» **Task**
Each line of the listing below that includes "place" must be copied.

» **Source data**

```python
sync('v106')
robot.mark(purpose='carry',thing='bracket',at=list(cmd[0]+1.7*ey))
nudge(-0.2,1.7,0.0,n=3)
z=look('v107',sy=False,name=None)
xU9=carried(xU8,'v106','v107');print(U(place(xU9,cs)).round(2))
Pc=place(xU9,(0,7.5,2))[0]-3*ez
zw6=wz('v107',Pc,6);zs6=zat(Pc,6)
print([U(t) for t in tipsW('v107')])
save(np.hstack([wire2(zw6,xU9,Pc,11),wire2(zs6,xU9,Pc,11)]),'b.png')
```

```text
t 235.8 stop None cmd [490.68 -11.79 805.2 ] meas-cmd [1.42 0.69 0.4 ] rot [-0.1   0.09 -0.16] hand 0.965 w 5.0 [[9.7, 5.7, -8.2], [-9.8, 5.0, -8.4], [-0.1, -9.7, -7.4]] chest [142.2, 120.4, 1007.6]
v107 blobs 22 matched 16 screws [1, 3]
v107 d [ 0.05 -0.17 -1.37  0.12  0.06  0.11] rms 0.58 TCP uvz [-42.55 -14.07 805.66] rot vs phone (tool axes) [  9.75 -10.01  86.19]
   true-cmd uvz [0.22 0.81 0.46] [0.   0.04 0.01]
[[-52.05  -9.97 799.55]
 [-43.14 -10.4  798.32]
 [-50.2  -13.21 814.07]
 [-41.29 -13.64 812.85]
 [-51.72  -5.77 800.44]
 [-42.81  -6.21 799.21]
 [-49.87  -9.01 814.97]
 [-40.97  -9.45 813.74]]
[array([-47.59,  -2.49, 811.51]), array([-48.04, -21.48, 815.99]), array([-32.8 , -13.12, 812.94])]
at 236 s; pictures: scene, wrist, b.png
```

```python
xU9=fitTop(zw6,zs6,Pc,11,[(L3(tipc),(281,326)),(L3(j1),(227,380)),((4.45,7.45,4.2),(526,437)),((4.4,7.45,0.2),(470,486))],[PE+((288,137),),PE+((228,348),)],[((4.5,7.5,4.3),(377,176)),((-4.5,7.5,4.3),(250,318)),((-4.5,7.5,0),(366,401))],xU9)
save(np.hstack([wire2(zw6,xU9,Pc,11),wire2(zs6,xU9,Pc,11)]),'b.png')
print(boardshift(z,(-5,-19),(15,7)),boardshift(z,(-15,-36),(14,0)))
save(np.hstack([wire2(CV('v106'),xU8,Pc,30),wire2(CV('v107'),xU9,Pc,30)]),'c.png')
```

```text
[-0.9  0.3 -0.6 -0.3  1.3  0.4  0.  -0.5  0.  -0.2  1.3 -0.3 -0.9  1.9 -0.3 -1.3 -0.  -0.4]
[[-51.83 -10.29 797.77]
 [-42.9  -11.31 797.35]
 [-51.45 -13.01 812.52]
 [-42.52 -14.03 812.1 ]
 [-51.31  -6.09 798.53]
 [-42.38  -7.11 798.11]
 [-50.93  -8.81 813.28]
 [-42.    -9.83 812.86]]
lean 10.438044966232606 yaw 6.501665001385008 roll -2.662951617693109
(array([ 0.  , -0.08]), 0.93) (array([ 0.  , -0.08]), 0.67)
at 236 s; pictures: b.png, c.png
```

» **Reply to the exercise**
xU9=carried(xU8,'v106','v107');print(U(place(xU9,cs)).round(2))
Pc=place(xU9,(0,7.5,2))[0]-3*ez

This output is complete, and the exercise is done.